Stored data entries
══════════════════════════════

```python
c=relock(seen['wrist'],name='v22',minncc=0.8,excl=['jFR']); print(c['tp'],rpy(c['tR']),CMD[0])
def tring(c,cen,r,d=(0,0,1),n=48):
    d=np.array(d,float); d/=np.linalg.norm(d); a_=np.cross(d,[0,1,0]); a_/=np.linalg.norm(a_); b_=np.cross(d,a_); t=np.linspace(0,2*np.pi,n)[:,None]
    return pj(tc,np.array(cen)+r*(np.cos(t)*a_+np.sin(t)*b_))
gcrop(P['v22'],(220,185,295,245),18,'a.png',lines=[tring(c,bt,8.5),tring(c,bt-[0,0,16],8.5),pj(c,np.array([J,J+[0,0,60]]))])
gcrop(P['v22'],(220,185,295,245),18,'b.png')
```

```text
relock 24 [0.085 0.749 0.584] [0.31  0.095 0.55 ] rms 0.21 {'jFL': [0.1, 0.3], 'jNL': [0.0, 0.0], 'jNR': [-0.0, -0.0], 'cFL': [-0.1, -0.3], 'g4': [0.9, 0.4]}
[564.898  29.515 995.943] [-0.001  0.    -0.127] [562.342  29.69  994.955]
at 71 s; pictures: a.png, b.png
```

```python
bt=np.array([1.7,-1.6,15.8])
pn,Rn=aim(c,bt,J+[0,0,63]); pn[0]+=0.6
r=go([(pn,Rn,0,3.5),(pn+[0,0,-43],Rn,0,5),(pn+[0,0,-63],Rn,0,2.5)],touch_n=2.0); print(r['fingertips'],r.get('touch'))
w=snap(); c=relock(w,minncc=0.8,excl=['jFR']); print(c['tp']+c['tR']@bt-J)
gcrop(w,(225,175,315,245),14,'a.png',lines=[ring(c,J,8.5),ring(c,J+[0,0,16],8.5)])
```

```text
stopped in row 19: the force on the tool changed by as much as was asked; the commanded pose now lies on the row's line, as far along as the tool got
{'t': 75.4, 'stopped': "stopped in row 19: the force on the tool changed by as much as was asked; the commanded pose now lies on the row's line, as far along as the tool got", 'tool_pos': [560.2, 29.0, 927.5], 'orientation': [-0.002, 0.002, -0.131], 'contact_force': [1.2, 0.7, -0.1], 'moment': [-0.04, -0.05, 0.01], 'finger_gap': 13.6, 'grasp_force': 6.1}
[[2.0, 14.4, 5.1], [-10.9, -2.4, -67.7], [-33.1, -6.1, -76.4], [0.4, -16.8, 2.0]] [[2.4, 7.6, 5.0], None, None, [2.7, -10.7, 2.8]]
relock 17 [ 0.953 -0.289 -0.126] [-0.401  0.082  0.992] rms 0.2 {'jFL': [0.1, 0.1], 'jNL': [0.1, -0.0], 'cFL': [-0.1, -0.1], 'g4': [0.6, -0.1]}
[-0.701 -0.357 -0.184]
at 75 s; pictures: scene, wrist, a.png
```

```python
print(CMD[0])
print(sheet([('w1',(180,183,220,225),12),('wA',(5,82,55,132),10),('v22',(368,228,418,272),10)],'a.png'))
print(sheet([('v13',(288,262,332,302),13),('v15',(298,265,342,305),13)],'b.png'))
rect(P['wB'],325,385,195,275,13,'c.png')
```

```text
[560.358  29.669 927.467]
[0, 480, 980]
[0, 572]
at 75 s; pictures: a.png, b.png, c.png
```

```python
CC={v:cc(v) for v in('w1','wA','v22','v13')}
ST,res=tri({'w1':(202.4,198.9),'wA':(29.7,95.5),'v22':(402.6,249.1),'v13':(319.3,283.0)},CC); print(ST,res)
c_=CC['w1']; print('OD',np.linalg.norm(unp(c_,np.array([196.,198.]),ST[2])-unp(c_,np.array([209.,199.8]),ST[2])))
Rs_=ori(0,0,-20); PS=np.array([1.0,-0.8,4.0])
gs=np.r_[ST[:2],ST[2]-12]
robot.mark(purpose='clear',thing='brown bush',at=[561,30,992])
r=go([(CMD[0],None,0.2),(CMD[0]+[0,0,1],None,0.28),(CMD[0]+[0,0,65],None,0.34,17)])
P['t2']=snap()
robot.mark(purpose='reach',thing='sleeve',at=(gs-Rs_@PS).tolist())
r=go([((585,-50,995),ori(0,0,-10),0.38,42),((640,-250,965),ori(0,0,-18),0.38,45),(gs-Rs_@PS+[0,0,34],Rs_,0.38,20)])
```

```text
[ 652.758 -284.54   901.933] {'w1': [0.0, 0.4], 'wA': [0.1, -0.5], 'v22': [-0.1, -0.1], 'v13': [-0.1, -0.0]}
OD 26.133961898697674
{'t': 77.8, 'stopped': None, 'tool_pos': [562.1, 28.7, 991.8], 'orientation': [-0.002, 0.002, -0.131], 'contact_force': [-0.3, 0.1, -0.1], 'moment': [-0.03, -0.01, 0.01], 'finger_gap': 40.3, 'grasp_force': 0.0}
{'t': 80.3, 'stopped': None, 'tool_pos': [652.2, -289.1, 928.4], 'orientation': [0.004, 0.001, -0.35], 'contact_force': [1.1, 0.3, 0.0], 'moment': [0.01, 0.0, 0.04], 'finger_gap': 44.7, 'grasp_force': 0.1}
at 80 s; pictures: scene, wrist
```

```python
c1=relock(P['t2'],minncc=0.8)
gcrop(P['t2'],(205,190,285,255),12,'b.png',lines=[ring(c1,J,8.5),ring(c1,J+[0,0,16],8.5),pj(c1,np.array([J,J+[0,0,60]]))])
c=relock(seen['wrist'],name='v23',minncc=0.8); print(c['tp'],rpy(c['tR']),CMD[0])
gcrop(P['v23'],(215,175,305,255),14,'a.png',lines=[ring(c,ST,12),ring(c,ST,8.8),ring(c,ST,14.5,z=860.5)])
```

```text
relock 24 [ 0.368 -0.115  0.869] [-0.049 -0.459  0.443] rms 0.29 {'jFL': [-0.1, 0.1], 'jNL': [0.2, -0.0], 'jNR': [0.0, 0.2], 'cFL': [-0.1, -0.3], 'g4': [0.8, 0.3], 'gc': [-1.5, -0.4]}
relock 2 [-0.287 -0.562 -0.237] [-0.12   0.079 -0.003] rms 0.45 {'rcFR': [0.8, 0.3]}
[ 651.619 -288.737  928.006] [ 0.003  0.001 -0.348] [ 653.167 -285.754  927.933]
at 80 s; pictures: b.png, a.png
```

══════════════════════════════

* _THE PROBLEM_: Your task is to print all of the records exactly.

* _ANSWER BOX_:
```python
c=relock(seen['wrist'],name='v22',minncc=0.8,excl=['jFR']); print(c['tp'],rpy(c['tR']),CMD[0])
def tring(c,cen,r,d=(0,0,1),n=48):
    d=np.array(d,float); d/=np.linalg.norm(d); a_=np.cross(d,[0,1,0]); a_/=np.linalg.norm(a_); b_=np.cross(d,a_); t=np.linspace(0,2*np.pi,n)[:,None]
    return pj(tc,np.array(cen)+r*(np.cos(t)*a_+np.sin(t)*b_))
gcrop(P['v22'],(220,185,295,245),18,'a.png',lines=[tring(c,bt,8.5),tring(c,bt-[0,0,16],8.5),pj(c,np.array([J,J+[0,0,60]]))])
gcrop(P['v22'],(220,185,295,245),18,'b.png')
```

```text
relock 24 [0.085 0.749 0.584] [0.31  0.095 0.55 ] rms 0.21 {'jFL': [0.1, 0.3], 'jNL': [0.0, 0.0], 'jNR': [-0.0, -0.0], 'cFL': [-0.1, -0.3], 'g4': [0.9, 0.4]}
[564.898  29.515 995.943] [-0.001  0.    -0.127] [562.342  29.69  994.955]
at 71 s; pictures: a.png, b.png
```

```python
bt=np.array([1.7,-1.6,15.8])
pn,Rn=aim(c,bt,J+[0,0,63]); pn[0]+=0.6
r=go([(pn,Rn,0,3.5),(pn+[0,0,-43],Rn,0,5),(pn+[0,0,-63],Rn,0,2.5)],touch_n=2.0); print(r['fingertips'],r.get('touch'))
w=snap(); c=relock(w,minncc=0.8,excl=['jFR']); print(c['tp']+c['tR']@bt-J)
gcrop(w,(225,175,315,245),14,'a.png',lines=[ring(c,J,8.5),ring(c,J+[0,0,16],8.5)])
```

```text
stopped in row 19: the force on the tool changed by as much as was asked; the commanded pose now lies on the row's line, as far along as the tool got
{'t': 75.4, 'stopped': "stopped in row 19: the force on the tool changed by as much as was asked; the commanded pose now lies on the row's line, as far along as the tool got", 'tool_pos': [560.2, 29.0, 927.5], 'orientation': [-0.002, 0.002, -0.131], 'contact_force': [1.2, 0.7, -0.1], 'moment': [-0.04, -0.05, 0.01], 'finger_gap': 13.6, 'grasp_force': 6.1}
[[2.0, 14.4, 5.1], [-10.9, -2.4, -67.7], [-33.1, -6.1, -76.4], [0.4, -16.8, 2.0]] [[2.4, 7.6, 5.0], None, None, [2.7, -10.7, 2.8]]
relock 17 [ 0.953 -0.289 -0.126] [-0.401  0.082  0.992] rms 0.2 {'jFL': [0.1, 0.1], 'jNL': [0.1, -0.0], 'cFL': [-0.1, -0.1], 'g4': [0.6, -0.1]}
[-0.701 -0.357 -0.184]
at 75 s; pictures: scene, wrist, a.png
```

```python
print(CMD[0])
print(sheet([('w1',(180,183,220,225),12),('wA',(5,82,55,132),10),('v22',(368,228,418,272),10)],'a.png'))
print(sheet([('v13',(288,262,332,302),13),('v15',(298,265,342,305),13)],'b.png'))
rect(P['wB'],325,385,195,275,13,'c.png')
```

```text
[560.358  29.669 927.467]
[0, 480, 980]
[0, 572]
at 75 s; pictures: a.png, b.png, c.png
```

```python
CC={v:cc(v) for v in('w1','wA','v22','v13')}
ST,res=tri({'w1':(202.4,198.9),'wA':(29.7,95.5),'v22':(402.6,249.1),'v13':(319.3,283.0)},CC); print(ST,res)
c_=CC['w1']; print('OD',np.linalg.norm(unp(c_,np.array([196.,198.]),ST[2])-unp(c_,np.array([209.,199.8]),ST[2])))
Rs_=ori(0,0,-20); PS=np.array([1.0,-0.8,4.0])
gs=np.r_[ST[:2],ST[2]-12]
robot.mark(purpose='clear',thing='brown bush',at=[561,30,992])
r=go([(CMD[0],None,0.2),(CMD[0]+[0,0,1],None,0.28),(CMD[0]+[0,0,65],None,0.34,17)])
P['t2']=snap()
robot.mark(purpose='reach',thing='sleeve',at=(gs-Rs_@PS).tolist())
r=go([((585,-50,995),ori(0,0,-10),0.38,42),((640,-250,965),ori(0,0,-18),0.38,45),(gs-Rs_@PS+[0,0,34],Rs_,0.38,20)])
```

```text
[ 652.758 -284.54   901.933] {'w1': [0.0, 0.4], 'wA': [0.1, -0.5], 'v22': [-0.1, -0.1], 'v13': [-0.1, -0.0]}
OD 26.133961898697674
{'t': 77.8, 'stopped': None, 'tool_pos': [562.1, 28.7, 991.8], 'orientation': [-0.002, 0.002, -0.131], 'contact_force': [-0.3, 0.1, -0.1], 'moment': [-0.03, -0.01, 0.01], 'finger_gap': 40.3, 'grasp_force': 0.0}
{'t': 80.3, 'stopped': None, 'tool_pos': [652.2, -289.1, 928.4], 'orientation': [0.004, 0.001, -0.35], 'contact_force': [1.1, 0.3, 0.0], 'moment': [0.01, 0.0, 0.04], 'finger_gap': 44.7, 'grasp_force': 0.1}
at 80 s; pictures: scene, wrist
```

```python
c1=relock(P['t2'],minncc=0.8)
gcrop(P['t2'],(205,190,285,255),12,'b.png',lines=[ring(c1,J,8.5),ring(c1,J+[0,0,16],8.5),pj(c1,np.array([J,J+[0,0,60]]))])
c=relock(seen['wrist'],name='v23',minncc=0.8); print(c['tp'],rpy(c['tR']),CMD[0])
gcrop(P['v23'],(215,175,305,255),14,'a.png',lines=[ring(c,ST,12),ring(c,ST,8.8),ring(c,ST,14.5,z=860.5)])
```

```text
relock 24 [ 0.368 -0.115  0.869] [-0.049 -0.459  0.443] rms 0.29 {'jFL': [-0.1, 0.1], 'jNL': [0.2, -0.0], 'jNR': [0.0, 0.2], 'cFL': [-0.1, -0.3], 'g4': [0.8, 0.3], 'gc': [-1.5, -0.4]}
relock 2 [-0.287 -0.562 -0.237] [-0.12   0.079 -0.003] rms 0.45 {'rcFR': [0.8, 0.3]}
[ 651.619 -288.737  928.006] [ 0.003  0.001 -0.348] [ 653.167 -285.754  927.933]
at 80 s; pictures: b.png, a.png
```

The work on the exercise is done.